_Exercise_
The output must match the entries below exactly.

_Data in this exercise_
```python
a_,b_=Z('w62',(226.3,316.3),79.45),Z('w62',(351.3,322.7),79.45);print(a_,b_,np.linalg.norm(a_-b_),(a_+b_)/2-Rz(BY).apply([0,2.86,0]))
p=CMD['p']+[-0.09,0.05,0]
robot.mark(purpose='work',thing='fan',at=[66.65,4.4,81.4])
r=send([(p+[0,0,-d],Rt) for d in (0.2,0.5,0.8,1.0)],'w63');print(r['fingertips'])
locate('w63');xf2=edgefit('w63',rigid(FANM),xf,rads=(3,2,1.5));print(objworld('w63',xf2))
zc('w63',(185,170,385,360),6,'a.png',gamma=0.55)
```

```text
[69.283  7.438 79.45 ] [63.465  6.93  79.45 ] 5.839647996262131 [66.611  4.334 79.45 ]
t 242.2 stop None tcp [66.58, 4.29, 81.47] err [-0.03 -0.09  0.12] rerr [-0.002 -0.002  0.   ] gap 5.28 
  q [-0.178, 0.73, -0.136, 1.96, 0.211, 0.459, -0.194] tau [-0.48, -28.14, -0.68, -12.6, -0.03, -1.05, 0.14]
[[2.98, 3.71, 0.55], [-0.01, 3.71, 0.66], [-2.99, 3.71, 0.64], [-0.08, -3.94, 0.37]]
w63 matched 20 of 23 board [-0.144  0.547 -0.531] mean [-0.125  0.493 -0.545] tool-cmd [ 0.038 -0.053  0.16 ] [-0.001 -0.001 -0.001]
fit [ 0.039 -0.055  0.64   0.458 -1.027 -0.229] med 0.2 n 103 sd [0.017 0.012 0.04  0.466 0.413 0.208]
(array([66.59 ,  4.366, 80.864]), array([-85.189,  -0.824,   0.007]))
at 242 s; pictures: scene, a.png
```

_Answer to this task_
```python
a_,b_=Z('w62',(226.3,316.3),79.45),Z('w62',(351.3,322.7),79.45);print(a_,b_,np.linalg.norm(a_-b_),(a_+b_)/2-Rz(BY).apply([0,2.86,0]))
p=CMD['p']+[-0.09,0.05,0]
robot.mark(purpose='work',thing='fan',at=[66.65,4.4,81.4])
r=send([(p+[0,0,-d],Rt) for d in (0.2,0.5,0.8,1.0)],'w63');print(r['fingertips'])
locate('w63');xf2=edgefit('w63',rigid(FANM),xf,rads=(3,2,1.5));print(objworld('w63',xf2))
zc('w63',(185,170,385,360),6,'a.png',gamma=0.55)
```

```text
[69.283  7.438 79.45 ] [63.465  6.93  79.45 ] 5.839647996262131 [66.611  4.334 79.45 ]
t 242.2 stop None tcp [66.58, 4.29, 81.47] err [-0.03 -0.09  0.12] rerr [-0.002 -0.002  0.   ] gap 5.28 
  q [-0.178, 0.73, -0.136, 1.96, 0.211, 0.459, -0.194] tau [-0.48, -28.14, -0.68, -12.6, -0.03, -1.05, 0.14]
[[2.98, 3.71, 0.55], [-0.01, 3.71, 0.66], [-2.99, 3.71, 0.64], [-0.08, -3.94, 0.37]]
w63 matched 20 of 23 board [-0.144  0.547 -0.531] mean [-0.125  0.493 -0.545] tool-cmd [ 0.038 -0.053  0.16 ] [-0.001 -0.001 -0.001]
fit [ 0.039 -0.055  0.64   0.458 -1.027 -0.229] med 0.2 n 103 sd [0.017 0.012 0.04  0.466 0.413 0.208]
(array([66.59 ,  4.366, 80.864]), array([-85.189,  -0.824,   0.007]))
at 242 s; pictures: scene, a.png
```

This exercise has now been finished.